He slowly dropped the paper he was reading and looked at her. “You were not admitted,” he said flatly. “Stop disturbing yourself.”
Grace stared at him in shock. “That’s not true. I saw it. Mummy saw it.”
Her mother stood at the doorway, silent.
“Mummy, tell him,” Grace said, her voice shaking.
Mrs. Johnson looked down and said nothing.
Grace looked back at her father. “You’re lying.”
Mr. Johnson didn’t argue. He simply lifted his newspaper again as if the conversation meant nothing to him.
“Face your life,” he said coldly.
For a second, Grace just stood there, staring at him, hoping he would look up, hoping he would change his mind. But he didn’t.
Then she walked away in tears.
Grace did not give up after the first time. She filled another form, sat for another exam, and waited again. When the next admission came, she did not celebrate loudly. She kept it quiet, almost as if she were afraid of her own joy.
“Mummy, this time I will hide it,” she told her mother one night.
Mrs. Johnson looked worried, like someone who had so much to say but couldn’t. “Just be careful,” she said.
Grace hid the letter inside her Bible, under her clothes. She checked it every night before sleeping, but three days later, it was gone.
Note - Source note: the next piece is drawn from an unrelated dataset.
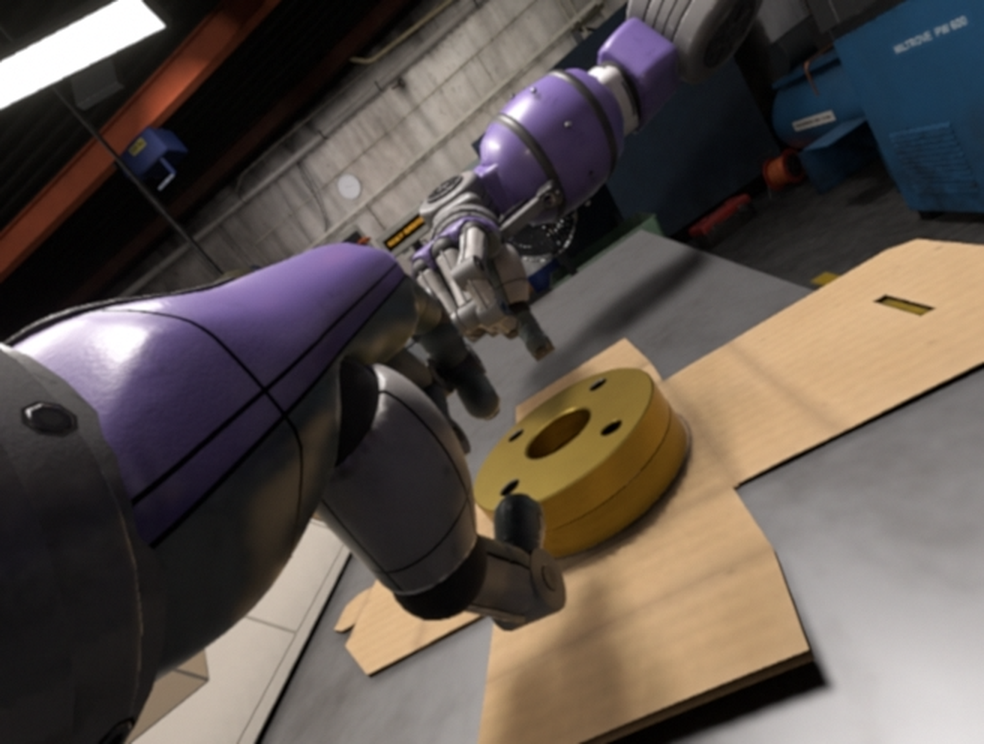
She turned her room upside down. “No, no, no, no. It was here.”
That was the second time.
By the third time, she didn’t tell a soul, not even her mother. She gave the letter to her friend Deborah for safekeeping.
“I don’t trust this house anymore,” Grace admitted.
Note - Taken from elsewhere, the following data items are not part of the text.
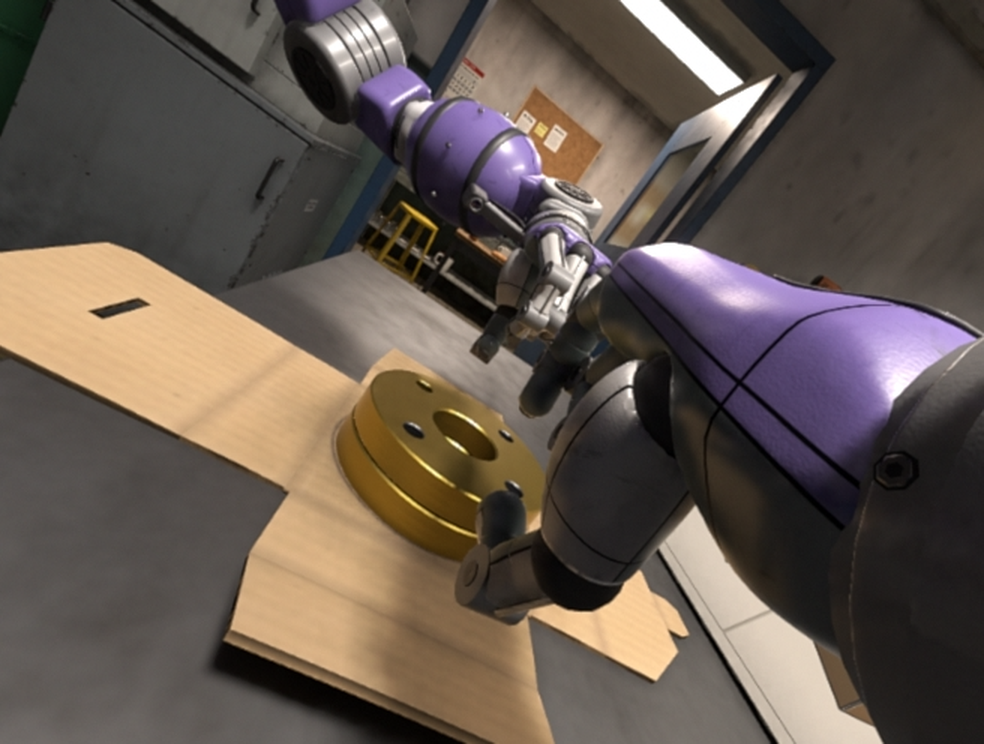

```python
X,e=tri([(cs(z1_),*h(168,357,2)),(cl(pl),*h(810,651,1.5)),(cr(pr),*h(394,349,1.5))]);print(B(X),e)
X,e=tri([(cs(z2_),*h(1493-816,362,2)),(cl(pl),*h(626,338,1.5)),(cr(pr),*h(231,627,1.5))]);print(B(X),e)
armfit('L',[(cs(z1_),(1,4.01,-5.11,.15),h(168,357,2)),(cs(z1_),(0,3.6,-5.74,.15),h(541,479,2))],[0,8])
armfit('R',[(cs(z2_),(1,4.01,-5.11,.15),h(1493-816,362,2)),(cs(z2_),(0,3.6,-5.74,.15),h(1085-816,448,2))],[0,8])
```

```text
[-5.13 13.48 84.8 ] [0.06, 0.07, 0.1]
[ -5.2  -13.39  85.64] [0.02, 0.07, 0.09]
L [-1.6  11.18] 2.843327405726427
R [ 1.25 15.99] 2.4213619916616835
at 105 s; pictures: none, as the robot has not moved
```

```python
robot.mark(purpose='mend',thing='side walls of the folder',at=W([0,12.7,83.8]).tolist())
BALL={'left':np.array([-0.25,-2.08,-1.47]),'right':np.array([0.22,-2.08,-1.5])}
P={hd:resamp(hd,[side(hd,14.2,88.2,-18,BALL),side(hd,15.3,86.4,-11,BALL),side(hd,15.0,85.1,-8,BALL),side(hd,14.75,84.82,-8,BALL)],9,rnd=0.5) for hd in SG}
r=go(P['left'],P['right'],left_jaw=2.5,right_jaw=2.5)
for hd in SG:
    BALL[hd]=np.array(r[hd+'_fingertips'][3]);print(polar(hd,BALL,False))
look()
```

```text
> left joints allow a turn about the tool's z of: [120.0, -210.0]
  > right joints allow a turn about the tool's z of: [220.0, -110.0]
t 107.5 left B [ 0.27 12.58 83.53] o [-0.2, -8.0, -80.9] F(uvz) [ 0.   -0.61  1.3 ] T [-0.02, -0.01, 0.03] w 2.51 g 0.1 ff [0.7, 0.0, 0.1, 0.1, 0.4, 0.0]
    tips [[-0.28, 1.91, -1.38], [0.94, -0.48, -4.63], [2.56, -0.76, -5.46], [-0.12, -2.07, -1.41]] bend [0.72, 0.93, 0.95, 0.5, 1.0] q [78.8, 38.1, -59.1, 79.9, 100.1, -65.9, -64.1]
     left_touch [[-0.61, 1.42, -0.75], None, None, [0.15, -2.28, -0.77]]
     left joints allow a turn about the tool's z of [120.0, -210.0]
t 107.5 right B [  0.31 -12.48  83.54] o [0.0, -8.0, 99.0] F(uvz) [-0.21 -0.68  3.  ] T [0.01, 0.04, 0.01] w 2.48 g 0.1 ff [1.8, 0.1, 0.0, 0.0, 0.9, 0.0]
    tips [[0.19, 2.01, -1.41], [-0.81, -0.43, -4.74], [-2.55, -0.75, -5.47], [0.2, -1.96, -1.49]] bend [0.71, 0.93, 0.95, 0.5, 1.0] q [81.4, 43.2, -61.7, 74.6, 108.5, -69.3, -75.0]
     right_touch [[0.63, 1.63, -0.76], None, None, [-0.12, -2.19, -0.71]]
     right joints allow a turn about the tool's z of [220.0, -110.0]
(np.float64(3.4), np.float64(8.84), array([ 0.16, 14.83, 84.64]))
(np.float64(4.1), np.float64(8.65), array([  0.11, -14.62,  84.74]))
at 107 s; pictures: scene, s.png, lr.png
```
Deborah nodded and even offered Grace a place to stay when it was time to leave.
But somehow, her father still found out.
One evening, he called her into the room. Grace stood in front of him, trembling as he accused her of hiding things from him. When she tried to play it off, his voice turned sharp and dangerous.
The next morning, Deborah came running to the house, breathless.
“Grace, your father came to our house,” she whispered. “He took the letter.”
Everything went silent for Grace.
That was when her Uncle Peter finally stepped in. He shouted at her father one afternoon, demanding to know why he kept stopping his own daughter from bettering herself.
Mr. Johnson’s face tightened as he told Peter to stay out of his family business.
“She’s your daughter, not your property,” Peter yelled back, but he was eventually kicked out of the house.